= Giacinto Prandelli =

Italian opera singer

Giacinto Prandelli

Giacinto Prandelli (8 February 1914 - 14 June 2010) was an Italian operatic tenor, particularly associated with the Italian and French repertoires.

==Life and career==

Giacinto Prandelli as The Knight of Grieux in Manon, Teatro alla Scala, Milan (photo with 1948 dedication)

Born in Lumezzane, Italy, Prandelli sang as a boy in a church choir. He studied in Rome with Fornarini, and in Brescia with Grandini, and made his stage debut at the Teatro Donizetti in Bergamo, as Rodolfo, in 1942.

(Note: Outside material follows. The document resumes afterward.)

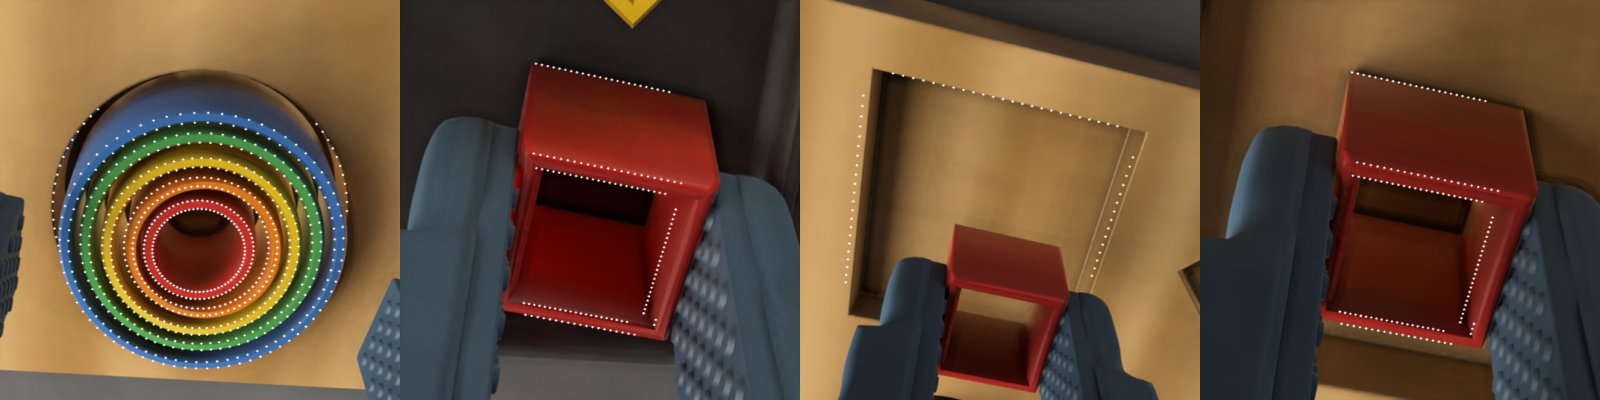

He made his debut at the Rome Opera in 1943, as Alfredo, he then appeared in Bologna, Genoa, Florence, Cagliari, Palermo, Catania, and made his debut in Milan, at the Teatro Lirico, as Rinuccio, in 1944. He sang the solo tenor part in Beethoven's Ninth Symphony, under Arturo Toscanini in 1946.

In the early 1950s, he began an international career, appearing in Monte Carlo, Barcelona, Lisbon, Buenos Aires. He made his Metropolitan Opera debut in 1951, his San Francisco Opera debut in 1954, and his Lyric Opera of Chicago in 1956.

He excelled in Italian and French lyric roles, such as; Edgardo, Duca di Mantua, Alfredo, Enzo, Rodolfo, Pinkerton, Cavaradossi, des Grieux, Werther, Gounod's and Boito's Faust, etc. He also sang in many contemporary works by Alfano, Wolf-Ferrari, Menotti, Respighi.

Prandelli's final stage appearance was in 1976 as Paolo in Francesca da Rimini at the Teatro Grande in Brescia. He can be heard in a number of recordings, notably; La bohème, Fedora, Adriana Lecouvreur, Francesca da Rimini. He appeared in a television (RAI) production of Manon Lescaut, opposite Clara Petrella in 1956.

The Italian music company Azzali Editori, Via Massimo D'Azeglio 76/A, 43100 Parma has published in 2003 a comprehensive, 303-pages life of Prandelli: "GIACINTO PRANDELLI, Del Recitar Cantando...", by Cornelia Pelletta. The text is in Italian, with 40 pages of photographs, and an inserted digital remastered CD, Giacinto Prandelli singing 18 arias from L'Elisir d'Amore, Rigoletto, Luisa Miller, Lohengrin, Werther, Manon, La Gioconda, La Bohème, Adriana Lecouvreur, Fedora, Francesca da Rimini, Manon Lescaut, and Tosca." The book was launched at Milan's La Scala in the presence of Prandelli himself six years before his death in 2010.